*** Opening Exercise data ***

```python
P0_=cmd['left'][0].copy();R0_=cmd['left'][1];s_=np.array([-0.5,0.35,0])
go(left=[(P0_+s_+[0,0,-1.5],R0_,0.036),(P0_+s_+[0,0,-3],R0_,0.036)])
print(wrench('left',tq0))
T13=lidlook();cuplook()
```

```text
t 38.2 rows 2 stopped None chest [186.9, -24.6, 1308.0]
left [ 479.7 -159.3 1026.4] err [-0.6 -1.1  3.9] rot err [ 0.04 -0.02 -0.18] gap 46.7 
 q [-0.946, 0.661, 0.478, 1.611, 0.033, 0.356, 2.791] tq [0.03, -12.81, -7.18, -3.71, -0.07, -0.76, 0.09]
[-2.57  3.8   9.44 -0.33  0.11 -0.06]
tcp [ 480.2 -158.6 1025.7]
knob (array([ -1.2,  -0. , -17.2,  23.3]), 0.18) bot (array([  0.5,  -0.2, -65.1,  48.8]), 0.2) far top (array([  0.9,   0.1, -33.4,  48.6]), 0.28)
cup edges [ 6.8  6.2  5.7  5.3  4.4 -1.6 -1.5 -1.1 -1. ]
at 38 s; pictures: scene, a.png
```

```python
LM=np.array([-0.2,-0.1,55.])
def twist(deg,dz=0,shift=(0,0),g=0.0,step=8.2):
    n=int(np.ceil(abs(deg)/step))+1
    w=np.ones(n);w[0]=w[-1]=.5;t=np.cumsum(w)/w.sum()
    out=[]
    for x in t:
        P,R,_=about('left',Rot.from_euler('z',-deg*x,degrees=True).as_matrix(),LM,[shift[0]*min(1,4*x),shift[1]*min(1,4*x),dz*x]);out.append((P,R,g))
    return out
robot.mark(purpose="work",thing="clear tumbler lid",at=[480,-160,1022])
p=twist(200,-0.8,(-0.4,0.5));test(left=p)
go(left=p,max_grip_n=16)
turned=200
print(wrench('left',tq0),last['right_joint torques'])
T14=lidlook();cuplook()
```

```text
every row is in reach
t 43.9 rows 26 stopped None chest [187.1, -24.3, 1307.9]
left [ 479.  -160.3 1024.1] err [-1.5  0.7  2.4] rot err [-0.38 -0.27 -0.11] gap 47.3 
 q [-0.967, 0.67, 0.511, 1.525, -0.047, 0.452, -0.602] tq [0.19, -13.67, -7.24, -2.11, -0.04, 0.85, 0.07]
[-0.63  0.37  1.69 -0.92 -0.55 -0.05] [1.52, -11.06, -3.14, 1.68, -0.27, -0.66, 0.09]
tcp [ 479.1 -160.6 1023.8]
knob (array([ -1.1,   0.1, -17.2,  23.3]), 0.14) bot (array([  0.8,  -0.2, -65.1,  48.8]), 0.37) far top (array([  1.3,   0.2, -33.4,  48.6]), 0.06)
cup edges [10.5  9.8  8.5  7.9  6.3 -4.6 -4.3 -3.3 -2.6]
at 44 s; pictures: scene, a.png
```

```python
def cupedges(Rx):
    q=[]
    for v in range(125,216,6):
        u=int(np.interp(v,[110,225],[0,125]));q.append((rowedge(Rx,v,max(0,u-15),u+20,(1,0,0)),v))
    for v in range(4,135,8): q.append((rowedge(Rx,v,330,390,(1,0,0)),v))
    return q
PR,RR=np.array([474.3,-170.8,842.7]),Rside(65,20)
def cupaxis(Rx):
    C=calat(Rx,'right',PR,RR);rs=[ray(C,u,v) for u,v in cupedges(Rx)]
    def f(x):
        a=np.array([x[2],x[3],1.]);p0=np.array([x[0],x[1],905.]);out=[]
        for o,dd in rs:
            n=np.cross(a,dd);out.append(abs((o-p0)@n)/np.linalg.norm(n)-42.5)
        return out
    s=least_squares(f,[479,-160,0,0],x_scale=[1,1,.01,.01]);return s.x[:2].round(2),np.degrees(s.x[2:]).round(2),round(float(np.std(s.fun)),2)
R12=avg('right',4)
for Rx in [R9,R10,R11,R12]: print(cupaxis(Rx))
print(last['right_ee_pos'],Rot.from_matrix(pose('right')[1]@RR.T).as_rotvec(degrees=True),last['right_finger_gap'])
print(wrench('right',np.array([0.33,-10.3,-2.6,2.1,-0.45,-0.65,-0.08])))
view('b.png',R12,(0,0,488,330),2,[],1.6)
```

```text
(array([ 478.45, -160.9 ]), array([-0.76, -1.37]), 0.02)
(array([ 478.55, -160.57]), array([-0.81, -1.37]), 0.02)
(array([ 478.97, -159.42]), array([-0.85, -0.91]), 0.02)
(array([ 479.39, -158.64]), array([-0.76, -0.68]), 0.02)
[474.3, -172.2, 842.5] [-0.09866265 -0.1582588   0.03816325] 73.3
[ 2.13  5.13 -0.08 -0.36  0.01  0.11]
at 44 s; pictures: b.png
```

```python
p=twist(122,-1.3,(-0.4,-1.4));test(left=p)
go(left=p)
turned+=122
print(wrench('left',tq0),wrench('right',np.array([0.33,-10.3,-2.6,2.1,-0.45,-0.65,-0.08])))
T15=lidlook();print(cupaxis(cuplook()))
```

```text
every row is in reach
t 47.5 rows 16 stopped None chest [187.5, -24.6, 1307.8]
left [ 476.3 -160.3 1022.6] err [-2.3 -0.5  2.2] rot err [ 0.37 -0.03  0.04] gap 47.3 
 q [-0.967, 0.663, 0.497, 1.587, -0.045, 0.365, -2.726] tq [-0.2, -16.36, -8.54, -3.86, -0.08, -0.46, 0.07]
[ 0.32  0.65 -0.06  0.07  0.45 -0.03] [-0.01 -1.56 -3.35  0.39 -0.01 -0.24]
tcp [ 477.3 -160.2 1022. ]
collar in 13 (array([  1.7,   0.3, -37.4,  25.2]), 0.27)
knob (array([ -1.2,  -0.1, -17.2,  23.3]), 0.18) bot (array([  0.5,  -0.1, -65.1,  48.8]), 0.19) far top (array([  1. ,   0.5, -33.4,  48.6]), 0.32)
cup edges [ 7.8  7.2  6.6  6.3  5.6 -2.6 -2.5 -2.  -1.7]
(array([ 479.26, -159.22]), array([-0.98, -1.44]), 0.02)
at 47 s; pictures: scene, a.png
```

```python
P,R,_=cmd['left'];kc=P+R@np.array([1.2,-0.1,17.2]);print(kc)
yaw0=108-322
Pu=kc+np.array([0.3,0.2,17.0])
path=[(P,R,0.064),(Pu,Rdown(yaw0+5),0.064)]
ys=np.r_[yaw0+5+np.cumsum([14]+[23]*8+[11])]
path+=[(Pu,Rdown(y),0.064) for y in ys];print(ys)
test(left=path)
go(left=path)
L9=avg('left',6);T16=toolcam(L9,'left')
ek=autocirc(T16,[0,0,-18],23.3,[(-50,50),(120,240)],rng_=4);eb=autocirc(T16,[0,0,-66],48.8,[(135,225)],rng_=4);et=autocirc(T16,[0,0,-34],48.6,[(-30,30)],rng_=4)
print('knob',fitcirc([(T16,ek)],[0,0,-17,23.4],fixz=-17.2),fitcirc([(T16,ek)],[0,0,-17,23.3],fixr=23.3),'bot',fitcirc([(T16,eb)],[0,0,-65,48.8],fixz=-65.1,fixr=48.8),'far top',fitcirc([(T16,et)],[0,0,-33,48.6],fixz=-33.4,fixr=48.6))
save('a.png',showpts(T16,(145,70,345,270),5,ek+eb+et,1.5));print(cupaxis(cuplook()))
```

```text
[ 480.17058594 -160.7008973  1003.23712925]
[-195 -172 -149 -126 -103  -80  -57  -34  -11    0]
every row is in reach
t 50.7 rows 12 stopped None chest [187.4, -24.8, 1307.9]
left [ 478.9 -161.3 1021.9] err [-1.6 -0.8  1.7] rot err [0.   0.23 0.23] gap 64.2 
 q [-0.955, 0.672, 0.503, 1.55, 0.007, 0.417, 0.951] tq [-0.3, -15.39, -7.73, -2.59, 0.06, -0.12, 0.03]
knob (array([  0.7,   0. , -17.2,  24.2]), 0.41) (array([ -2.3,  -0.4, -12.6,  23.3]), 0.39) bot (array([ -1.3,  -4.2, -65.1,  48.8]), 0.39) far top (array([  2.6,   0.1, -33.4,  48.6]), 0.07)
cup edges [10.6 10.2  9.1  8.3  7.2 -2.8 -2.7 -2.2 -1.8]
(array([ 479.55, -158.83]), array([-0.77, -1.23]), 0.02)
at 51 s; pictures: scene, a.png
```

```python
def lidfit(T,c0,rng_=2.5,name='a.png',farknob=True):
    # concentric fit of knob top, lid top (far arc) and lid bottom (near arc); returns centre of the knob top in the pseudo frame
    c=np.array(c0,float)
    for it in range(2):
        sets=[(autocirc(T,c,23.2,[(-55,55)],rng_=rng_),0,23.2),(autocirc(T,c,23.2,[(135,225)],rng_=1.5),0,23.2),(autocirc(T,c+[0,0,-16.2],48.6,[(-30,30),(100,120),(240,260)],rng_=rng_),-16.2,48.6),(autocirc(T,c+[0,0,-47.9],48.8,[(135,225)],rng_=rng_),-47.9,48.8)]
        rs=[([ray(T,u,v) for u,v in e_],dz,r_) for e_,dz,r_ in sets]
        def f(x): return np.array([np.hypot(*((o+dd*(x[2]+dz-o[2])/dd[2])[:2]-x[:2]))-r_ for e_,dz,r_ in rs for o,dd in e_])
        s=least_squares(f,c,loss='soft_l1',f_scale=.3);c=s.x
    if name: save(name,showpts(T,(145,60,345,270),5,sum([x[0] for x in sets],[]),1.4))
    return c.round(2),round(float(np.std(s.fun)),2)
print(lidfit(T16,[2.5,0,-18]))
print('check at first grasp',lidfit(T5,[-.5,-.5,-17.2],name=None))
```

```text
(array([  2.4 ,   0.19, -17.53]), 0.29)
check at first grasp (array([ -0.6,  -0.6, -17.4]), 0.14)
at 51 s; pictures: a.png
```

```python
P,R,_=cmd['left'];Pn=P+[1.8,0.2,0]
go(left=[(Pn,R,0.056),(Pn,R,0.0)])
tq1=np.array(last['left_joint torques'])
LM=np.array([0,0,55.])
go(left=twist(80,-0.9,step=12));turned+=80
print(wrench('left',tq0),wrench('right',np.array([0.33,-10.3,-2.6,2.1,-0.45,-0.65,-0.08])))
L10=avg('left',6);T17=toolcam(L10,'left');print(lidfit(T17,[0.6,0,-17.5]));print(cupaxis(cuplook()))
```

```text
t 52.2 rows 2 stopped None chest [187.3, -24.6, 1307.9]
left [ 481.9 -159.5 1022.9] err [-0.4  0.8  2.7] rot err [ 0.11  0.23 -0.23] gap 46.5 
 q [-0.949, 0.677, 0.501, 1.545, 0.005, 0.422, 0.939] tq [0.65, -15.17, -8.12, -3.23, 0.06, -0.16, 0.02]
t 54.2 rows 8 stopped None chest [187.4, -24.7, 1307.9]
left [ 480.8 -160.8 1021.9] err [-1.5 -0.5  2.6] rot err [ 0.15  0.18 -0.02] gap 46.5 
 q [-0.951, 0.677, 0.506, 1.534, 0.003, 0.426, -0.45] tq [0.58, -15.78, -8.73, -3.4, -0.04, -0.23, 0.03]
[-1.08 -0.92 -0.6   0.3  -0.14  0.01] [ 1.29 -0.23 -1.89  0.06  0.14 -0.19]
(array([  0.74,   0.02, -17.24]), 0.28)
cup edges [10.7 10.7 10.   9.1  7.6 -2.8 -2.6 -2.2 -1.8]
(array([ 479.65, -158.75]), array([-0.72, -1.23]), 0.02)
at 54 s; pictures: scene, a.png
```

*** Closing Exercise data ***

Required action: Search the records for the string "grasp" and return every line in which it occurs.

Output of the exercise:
print('check at first grasp',lidfit(T5,[-.5,-.5,-17.2],name=None))
check at first grasp (array([ -0.6,  -0.6, -17.4]), 0.14)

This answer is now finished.